AC Imaging and Thermal Imaging

Thermal Imaging Camera:

James Christofferson and Ali Shakouri, "Thermoreflectance based thermal microscope", Review of Scientific Instruments, 76, 024903-1-6, Jan., 2005

Thermal Imaging Through Substrate:

James Christofferson and Ali Shakouri, "Thermal Measurements of Active Semiconductor Micro-Structures Acquired Through the Substrate Using Near IR Thermoreflectance" Microelectronics Journal - Circuits and Systems, vol.35, No. 10, pp.791-796, October 2004

Temperature measurements on integrated circuits (IC) and semiconductor devices with submicron spatial resolution, and temperature resolution of one tenth of a degree are non-trivial.  Many different techniques can be employed, but generally require a fairly sophisticated experimental setup and data analysis.  After a review of thermal characterization methods, a technique known as the thermoreflectance method is chosen to be the basis for a testing platform that can be used for thermal characterization of micro-scale semiconductor samples. The temperature profile is determined by measuring the temperature-induced change in the surface reflectivity. Lock-in technique is needed to detect the small change in the reflectivity (DR/DT~2x10^-5 /^oC). One can generate the thermal image of the device by illuminating the whole surface with a white light source and using a photodiode array for lock-in detection of the thermoreflectance signal at different pixels.
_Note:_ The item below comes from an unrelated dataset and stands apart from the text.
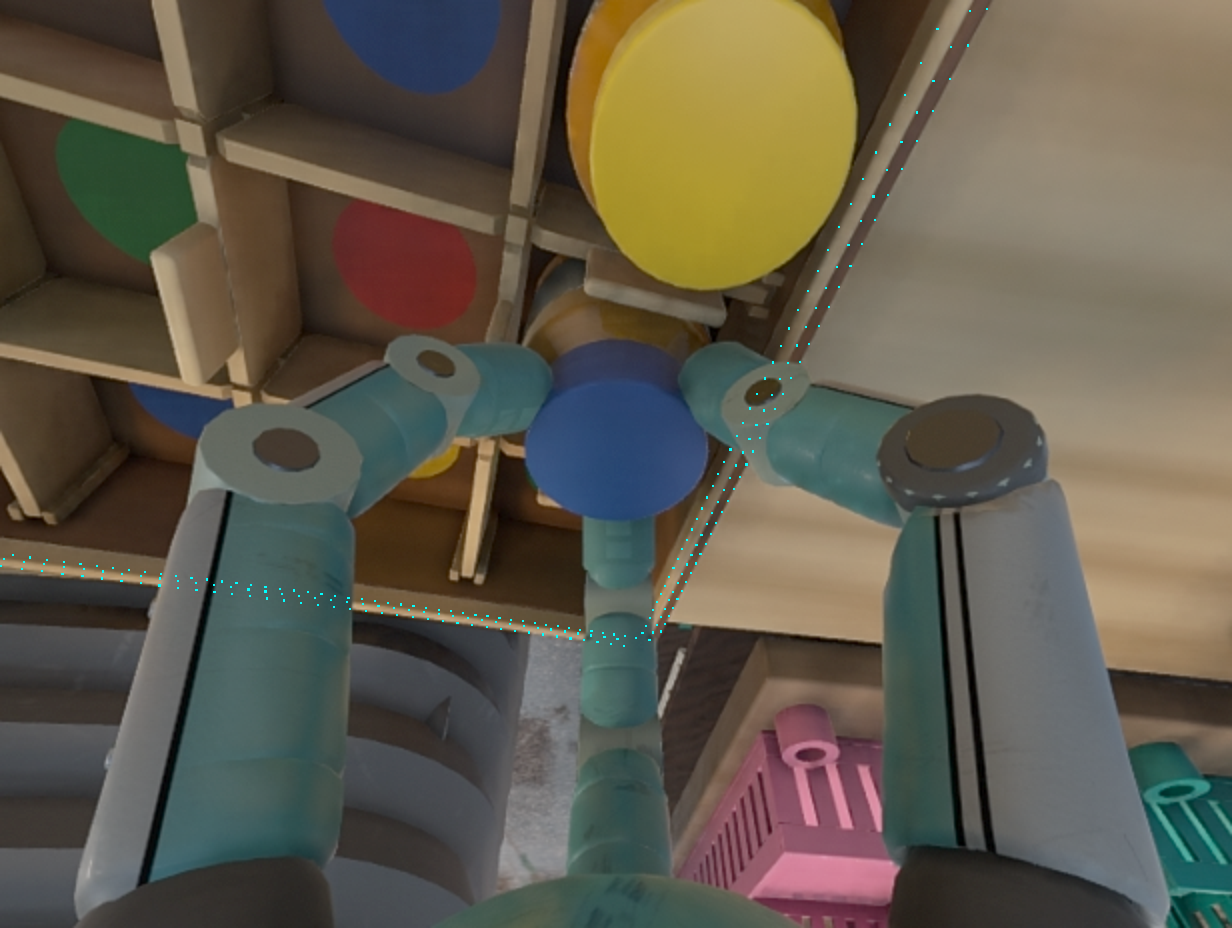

Visible wavelength thermoreflectance imaging can give submicron resolution.

To try this method a sample was illuminated with a white light source and excited with current pulses at 200Hz, to allow for heterodyne filtering.  The detector was the Hammamatsu 16x16 photodiode array, and several National Instruments data acquisition boards were used for parallel processing of the 256 channels. Dr. Philip Melese at SRI International provided the detector and associated circuitry. Calibration was done using the thermocouple measurements on larger devices.  Presented are the images of a 30-micron microrefrigerator at 25C.  First figure (a) shows a CCD image of the cooler.  Surface reflection and interpolated thermal reflectance image are shown in (b) and (c).  Each data point represents a 1Hz bandwidth FFT at the cycling frequency averaged over 20 seconds. We see that there is cooling, but also heating at the junction between the contact layer and the cooler. This thermoreflectance microscope can create real time thermal images with a higher spatial resolution then any commercial available infrared microscope.  Another advantage of the thermoreflectance microscope is that it can be used at very low ambient temperatures where a blackbody infrared thermal camera cannot be used.  For example, the thermoreflectance measurement has been used on an active semiconductor samples at 10K.   Also, we can measure the transient thermal response of devices because the thermoreflectance probe has high bandwidth. 

In the second figure we see a higher resolution scanned thermal image of a 40x40 HIT micro-cooler, indicating a good cooling distribution.  Figure below shows the modulator section of an integrated electroabsorption modulator with a DBR laser.  When the modulator is active, the laser power is absorbed causing significant heating, as shown in the thermal image.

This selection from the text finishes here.